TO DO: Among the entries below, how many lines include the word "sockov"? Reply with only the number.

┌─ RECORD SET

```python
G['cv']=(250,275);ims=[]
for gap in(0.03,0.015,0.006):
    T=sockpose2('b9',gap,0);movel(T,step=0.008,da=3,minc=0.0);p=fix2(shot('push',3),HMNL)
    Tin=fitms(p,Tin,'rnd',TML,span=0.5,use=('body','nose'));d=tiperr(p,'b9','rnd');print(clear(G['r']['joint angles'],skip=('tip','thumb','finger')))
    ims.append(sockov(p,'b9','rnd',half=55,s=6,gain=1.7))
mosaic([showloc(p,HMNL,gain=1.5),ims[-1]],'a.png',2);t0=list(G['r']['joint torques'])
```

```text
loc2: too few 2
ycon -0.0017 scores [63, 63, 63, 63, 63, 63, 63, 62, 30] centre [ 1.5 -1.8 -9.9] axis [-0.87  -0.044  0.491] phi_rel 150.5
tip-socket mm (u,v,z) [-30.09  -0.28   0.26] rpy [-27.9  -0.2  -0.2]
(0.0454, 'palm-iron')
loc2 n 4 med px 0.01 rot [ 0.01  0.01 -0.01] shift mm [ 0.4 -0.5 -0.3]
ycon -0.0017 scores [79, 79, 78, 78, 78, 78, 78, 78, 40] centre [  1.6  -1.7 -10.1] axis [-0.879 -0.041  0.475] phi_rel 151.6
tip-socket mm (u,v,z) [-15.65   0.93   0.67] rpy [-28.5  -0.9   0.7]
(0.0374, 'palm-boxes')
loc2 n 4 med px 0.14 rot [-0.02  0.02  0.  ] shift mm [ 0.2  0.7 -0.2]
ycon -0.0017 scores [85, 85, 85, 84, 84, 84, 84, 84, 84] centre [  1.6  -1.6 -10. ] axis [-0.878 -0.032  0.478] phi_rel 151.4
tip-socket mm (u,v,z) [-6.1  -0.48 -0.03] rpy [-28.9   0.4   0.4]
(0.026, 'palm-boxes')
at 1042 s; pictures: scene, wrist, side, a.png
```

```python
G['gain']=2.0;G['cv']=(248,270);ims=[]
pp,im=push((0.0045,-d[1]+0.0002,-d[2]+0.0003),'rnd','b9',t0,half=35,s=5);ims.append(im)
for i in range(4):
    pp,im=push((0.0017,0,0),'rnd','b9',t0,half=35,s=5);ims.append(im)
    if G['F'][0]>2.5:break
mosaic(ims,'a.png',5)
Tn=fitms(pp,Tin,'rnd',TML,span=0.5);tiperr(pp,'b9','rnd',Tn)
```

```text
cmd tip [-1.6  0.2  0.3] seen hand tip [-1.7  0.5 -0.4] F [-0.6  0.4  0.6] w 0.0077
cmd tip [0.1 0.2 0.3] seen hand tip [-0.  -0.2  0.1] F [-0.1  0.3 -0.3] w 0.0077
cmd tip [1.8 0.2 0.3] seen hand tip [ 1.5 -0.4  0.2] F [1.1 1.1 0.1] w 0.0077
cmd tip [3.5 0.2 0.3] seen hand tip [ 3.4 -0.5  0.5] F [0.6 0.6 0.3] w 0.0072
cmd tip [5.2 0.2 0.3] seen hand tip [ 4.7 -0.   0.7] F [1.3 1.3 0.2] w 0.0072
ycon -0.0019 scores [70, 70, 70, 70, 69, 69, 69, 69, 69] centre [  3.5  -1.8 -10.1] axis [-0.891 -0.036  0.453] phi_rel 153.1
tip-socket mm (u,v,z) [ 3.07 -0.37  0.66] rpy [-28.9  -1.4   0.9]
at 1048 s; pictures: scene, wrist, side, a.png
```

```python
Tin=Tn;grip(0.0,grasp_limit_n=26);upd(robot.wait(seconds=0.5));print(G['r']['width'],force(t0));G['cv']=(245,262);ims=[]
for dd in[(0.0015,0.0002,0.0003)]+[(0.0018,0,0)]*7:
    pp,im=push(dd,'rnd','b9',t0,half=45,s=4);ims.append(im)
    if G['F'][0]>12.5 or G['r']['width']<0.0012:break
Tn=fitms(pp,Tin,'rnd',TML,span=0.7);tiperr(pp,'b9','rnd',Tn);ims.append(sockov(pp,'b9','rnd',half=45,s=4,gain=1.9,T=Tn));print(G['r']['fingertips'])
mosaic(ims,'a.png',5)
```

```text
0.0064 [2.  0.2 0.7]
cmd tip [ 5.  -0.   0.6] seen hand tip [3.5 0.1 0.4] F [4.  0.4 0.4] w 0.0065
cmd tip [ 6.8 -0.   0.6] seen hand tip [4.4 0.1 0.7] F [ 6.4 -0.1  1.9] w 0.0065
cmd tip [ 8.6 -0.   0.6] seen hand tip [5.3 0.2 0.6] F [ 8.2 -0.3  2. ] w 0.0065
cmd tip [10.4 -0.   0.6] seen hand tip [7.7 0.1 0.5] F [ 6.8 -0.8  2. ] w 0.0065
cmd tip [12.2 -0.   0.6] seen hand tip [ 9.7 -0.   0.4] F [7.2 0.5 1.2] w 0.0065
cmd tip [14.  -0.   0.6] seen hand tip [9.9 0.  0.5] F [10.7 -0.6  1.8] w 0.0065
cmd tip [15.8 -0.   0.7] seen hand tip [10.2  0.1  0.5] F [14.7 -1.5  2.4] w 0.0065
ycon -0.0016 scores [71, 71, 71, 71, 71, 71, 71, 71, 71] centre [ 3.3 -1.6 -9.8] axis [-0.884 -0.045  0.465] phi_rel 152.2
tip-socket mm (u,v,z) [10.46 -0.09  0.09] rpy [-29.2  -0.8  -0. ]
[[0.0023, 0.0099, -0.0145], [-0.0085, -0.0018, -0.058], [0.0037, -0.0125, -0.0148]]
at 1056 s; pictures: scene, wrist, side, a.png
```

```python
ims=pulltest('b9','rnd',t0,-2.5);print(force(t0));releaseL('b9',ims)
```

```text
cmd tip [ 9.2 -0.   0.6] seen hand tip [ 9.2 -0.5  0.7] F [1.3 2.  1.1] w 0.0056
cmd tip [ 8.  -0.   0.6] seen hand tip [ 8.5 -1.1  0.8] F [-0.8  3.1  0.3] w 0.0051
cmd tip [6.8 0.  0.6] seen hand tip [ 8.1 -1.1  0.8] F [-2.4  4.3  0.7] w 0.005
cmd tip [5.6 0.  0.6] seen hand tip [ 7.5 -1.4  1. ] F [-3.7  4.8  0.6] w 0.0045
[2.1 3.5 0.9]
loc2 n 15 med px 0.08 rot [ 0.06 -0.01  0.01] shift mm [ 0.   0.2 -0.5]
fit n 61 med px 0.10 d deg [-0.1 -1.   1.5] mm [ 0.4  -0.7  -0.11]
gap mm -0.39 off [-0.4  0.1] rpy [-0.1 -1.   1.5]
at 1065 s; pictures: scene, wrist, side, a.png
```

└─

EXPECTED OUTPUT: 2